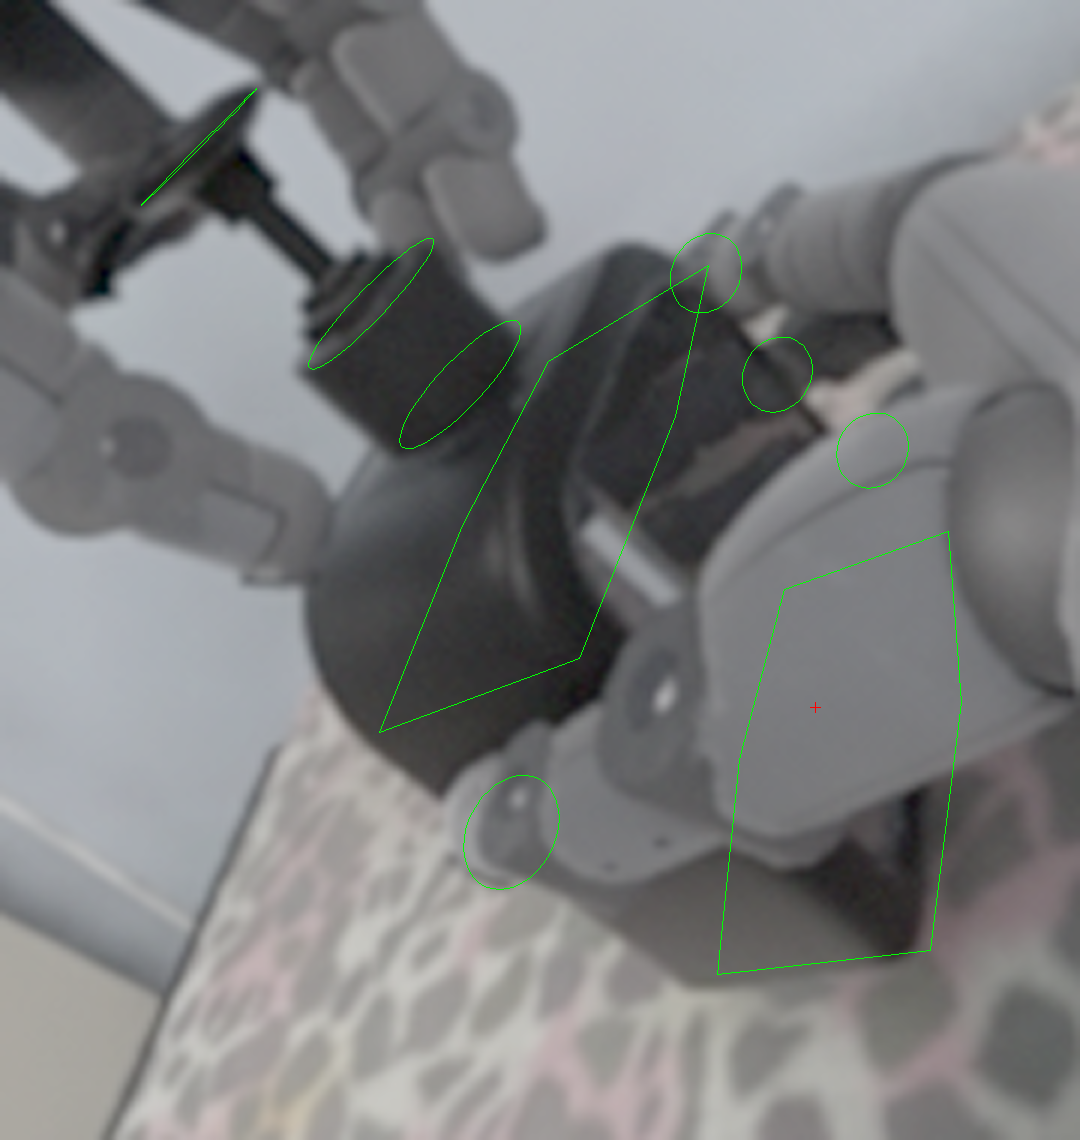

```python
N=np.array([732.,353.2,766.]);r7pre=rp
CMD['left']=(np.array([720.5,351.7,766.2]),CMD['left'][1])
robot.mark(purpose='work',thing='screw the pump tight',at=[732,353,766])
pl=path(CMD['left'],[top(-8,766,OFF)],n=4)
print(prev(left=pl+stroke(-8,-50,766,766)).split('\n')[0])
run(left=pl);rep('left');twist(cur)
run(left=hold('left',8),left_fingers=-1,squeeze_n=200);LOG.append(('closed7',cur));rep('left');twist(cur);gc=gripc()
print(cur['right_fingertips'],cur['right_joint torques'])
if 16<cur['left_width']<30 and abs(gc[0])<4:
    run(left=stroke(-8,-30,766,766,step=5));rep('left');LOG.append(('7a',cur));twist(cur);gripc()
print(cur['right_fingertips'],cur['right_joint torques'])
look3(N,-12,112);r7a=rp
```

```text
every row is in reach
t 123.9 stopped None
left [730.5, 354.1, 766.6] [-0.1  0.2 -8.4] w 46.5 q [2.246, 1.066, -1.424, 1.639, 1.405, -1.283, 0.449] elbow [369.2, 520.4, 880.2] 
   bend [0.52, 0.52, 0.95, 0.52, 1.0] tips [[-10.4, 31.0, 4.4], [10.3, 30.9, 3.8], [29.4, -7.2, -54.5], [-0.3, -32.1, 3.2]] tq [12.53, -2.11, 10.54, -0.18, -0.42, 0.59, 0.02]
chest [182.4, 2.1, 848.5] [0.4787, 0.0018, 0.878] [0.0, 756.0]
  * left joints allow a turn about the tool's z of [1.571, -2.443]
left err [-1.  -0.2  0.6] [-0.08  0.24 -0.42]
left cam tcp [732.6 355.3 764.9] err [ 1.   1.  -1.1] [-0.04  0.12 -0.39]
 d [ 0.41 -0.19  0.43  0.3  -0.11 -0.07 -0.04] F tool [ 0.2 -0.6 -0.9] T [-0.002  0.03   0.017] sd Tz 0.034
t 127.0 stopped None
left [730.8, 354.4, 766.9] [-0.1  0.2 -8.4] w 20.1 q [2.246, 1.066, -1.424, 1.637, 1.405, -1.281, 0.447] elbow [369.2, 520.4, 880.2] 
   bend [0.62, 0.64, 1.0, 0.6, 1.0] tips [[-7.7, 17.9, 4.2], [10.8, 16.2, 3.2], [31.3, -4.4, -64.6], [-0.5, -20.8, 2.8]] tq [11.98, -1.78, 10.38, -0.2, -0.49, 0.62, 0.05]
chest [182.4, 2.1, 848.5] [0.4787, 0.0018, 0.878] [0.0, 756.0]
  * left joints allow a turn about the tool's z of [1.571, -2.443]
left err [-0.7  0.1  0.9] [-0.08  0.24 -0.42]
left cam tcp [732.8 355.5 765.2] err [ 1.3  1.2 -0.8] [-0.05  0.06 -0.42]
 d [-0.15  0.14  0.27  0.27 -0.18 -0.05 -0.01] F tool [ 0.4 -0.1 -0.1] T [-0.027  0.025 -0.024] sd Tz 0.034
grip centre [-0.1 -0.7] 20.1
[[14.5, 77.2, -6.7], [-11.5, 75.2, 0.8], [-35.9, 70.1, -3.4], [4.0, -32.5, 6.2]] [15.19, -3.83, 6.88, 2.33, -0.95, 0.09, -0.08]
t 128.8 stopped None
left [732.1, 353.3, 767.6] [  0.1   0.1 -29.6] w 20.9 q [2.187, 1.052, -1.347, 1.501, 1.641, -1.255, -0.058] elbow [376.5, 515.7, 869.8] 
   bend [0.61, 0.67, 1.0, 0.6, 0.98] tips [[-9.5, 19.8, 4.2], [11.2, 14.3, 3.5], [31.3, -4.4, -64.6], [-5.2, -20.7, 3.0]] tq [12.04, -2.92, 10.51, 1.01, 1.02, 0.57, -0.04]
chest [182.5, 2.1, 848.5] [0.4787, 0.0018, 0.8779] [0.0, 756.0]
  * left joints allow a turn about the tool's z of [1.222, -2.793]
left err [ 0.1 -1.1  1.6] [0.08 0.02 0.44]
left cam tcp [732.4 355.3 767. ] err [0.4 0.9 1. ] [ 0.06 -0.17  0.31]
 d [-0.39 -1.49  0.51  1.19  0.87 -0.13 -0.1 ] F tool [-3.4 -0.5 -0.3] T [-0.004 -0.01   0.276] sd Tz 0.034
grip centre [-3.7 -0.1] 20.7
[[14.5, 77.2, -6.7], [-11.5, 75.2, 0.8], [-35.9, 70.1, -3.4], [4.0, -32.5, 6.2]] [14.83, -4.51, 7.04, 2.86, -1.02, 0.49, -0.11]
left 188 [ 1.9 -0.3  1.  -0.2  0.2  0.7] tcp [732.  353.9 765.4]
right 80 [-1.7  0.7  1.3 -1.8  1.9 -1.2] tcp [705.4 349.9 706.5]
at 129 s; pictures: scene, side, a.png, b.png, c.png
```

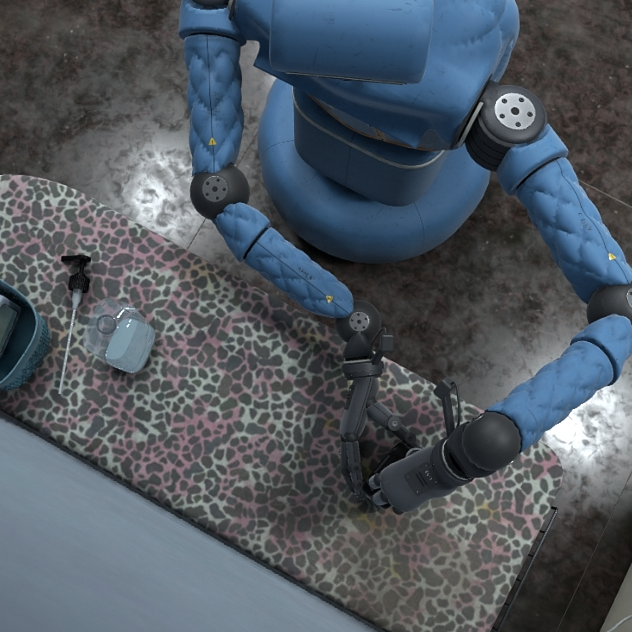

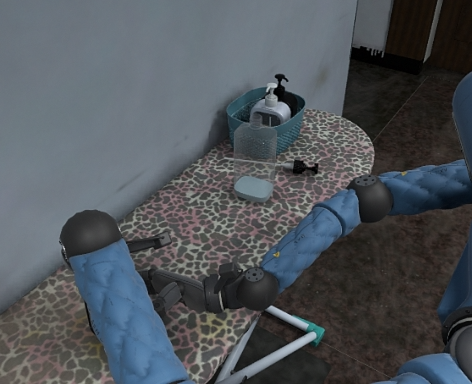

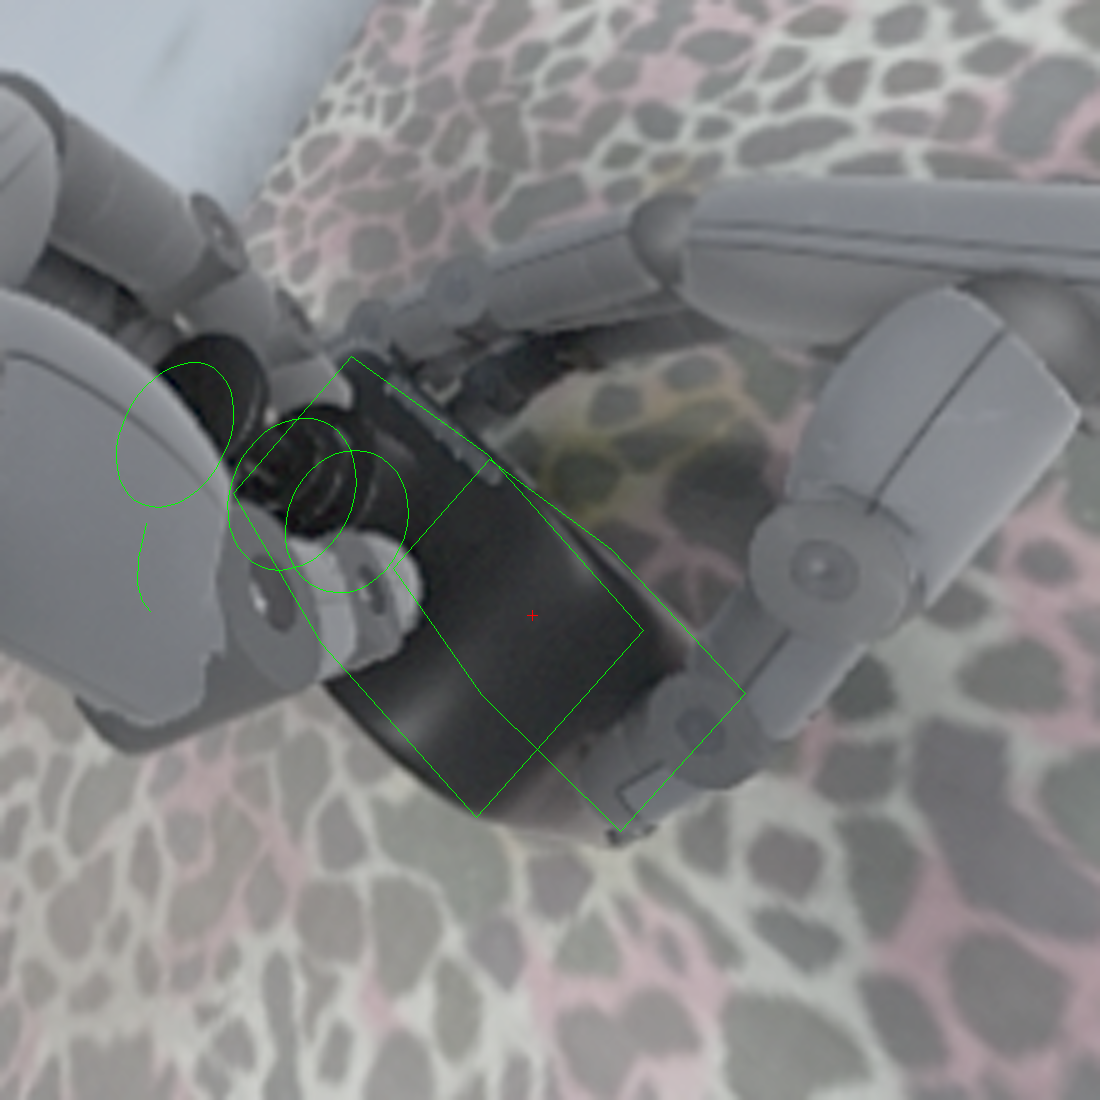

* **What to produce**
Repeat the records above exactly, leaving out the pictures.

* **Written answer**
```python
N=np.array([732.,353.2,766.]);r7pre=rp
CMD['left']=(np.array([720.5,351.7,766.2]),CMD['left'][1])
robot.mark(purpose='work',thing='screw the pump tight',at=[732,353,766])
pl=path(CMD['left'],[top(-8,766,OFF)],n=4)
print(prev(left=pl+stroke(-8,-50,766,766)).split('\n')[0])
run(left=pl);rep('left');twist(cur)
run(left=hold('left',8),left_fingers=-1,squeeze_n=200);LOG.append(('closed7',cur));rep('left');twist(cur);gc=gripc()
print(cur['right_fingertips'],cur['right_joint torques'])
if 16<cur['left_width']<30 and abs(gc[0])<4:
    run(left=stroke(-8,-30,766,766,step=5));rep('left');LOG.append(('7a',cur));twist(cur);gripc()
print(cur['right_fingertips'],cur['right_joint torques'])
look3(N,-12,112);r7a=rp
```

```text
every row is in reach
t 123.9 stopped None
left [730.5, 354.1, 766.6] [-0.1  0.2 -8.4] w 46.5 q [2.246, 1.066, -1.424, 1.639, 1.405, -1.283, 0.449] elbow [369.2, 520.4, 880.2] 
   bend [0.52, 0.52, 0.95, 0.52, 1.0] tips [[-10.4, 31.0, 4.4], [10.3, 30.9, 3.8], [29.4, -7.2, -54.5], [-0.3, -32.1, 3.2]] tq [12.53, -2.11, 10.54, -0.18, -0.42, 0.59, 0.02]
chest [182.4, 2.1, 848.5] [0.4787, 0.0018, 0.878] [0.0, 756.0]
  * left joints allow a turn about the tool's z of [1.571, -2.443]
left err [-1.  -0.2  0.6] [-0.08  0.24 -0.42]
left cam tcp [732.6 355.3 764.9] err [ 1.   1.  -1.1] [-0.04  0.12 -0.39]
 d [ 0.41 -0.19  0.43  0.3  -0.11 -0.07 -0.04] F tool [ 0.2 -0.6 -0.9] T [-0.002  0.03   0.017] sd Tz 0.034
t 127.0 stopped None
left [730.8, 354.4, 766.9] [-0.1  0.2 -8.4] w 20.1 q [2.246, 1.066, -1.424, 1.637, 1.405, -1.281, 0.447] elbow [369.2, 520.4, 880.2] 
   bend [0.62, 0.64, 1.0, 0.6, 1.0] tips [[-7.7, 17.9, 4.2], [10.8, 16.2, 3.2], [31.3, -4.4, -64.6], [-0.5, -20.8, 2.8]] tq [11.98, -1.78, 10.38, -0.2, -0.49, 0.62, 0.05]
chest [182.4, 2.1, 848.5] [0.4787, 0.0018, 0.878] [0.0, 756.0]
  * left joints allow a turn about the tool's z of [1.571, -2.443]
left err [-0.7  0.1  0.9] [-0.08  0.24 -0.42]
left cam tcp [732.8 355.5 765.2] err [ 1.3  1.2 -0.8] [-0.05  0.06 -0.42]
 d [-0.15  0.14  0.27  0.27 -0.18 -0.05 -0.01] F tool [ 0.4 -0.1 -0.1] T [-0.027  0.025 -0.024] sd Tz 0.034
grip centre [-0.1 -0.7] 20.1
[[14.5, 77.2, -6.7], [-11.5, 75.2, 0.8], [-35.9, 70.1, -3.4], [4.0, -32.5, 6.2]] [15.19, -3.83, 6.88, 2.33, -0.95, 0.09, -0.08]
t 128.8 stopped None
left [732.1, 353.3, 767.6] [  0.1   0.1 -29.6] w 20.9 q [2.187, 1.052, -1.347, 1.501, 1.641, -1.255, -0.058] elbow [376.5, 515.7, 869.8] 
   bend [0.61, 0.67, 1.0, 0.6, 0.98] tips [[-9.5, 19.8, 4.2], [11.2, 14.3, 3.5], [31.3, -4.4, -64.6], [-5.2, -20.7, 3.0]] tq [12.04, -2.92, 10.51, 1.01, 1.02, 0.57, -0.04]
chest [182.5, 2.1, 848.5] [0.4787, 0.0018, 0.8779] [0.0, 756.0]
  * left joints allow a turn about the tool's z of [1.222, -2.793]
left err [ 0.1 -1.1  1.6] [0.08 0.02 0.44]
left cam tcp [732.4 355.3 767. ] err [0.4 0.9 1. ] [ 0.06 -0.17  0.31]
 d [-0.39 -1.49  0.51  1.19  0.87 -0.13 -0.1 ] F tool [-3.4 -0.5 -0.3] T [-0.004 -0.01   0.276] sd Tz 0.034
grip centre [-3.7 -0.1] 20.7
[[14.5, 77.2, -6.7], [-11.5, 75.2, 0.8], [-35.9, 70.1, -3.4], [4.0, -32.5, 6.2]] [14.83, -4.51, 7.04, 2.86, -1.02, 0.49, -0.11]
left 188 [ 1.9 -0.3  1.  -0.2  0.2  0.7] tcp [732.  353.9 765.4]
right 80 [-1.7  0.7  1.3 -1.8  1.9 -1.2] tcp [705.4 349.9 706.5]
at 129 s; pictures: scene, side, a.png, b.png, c.png
```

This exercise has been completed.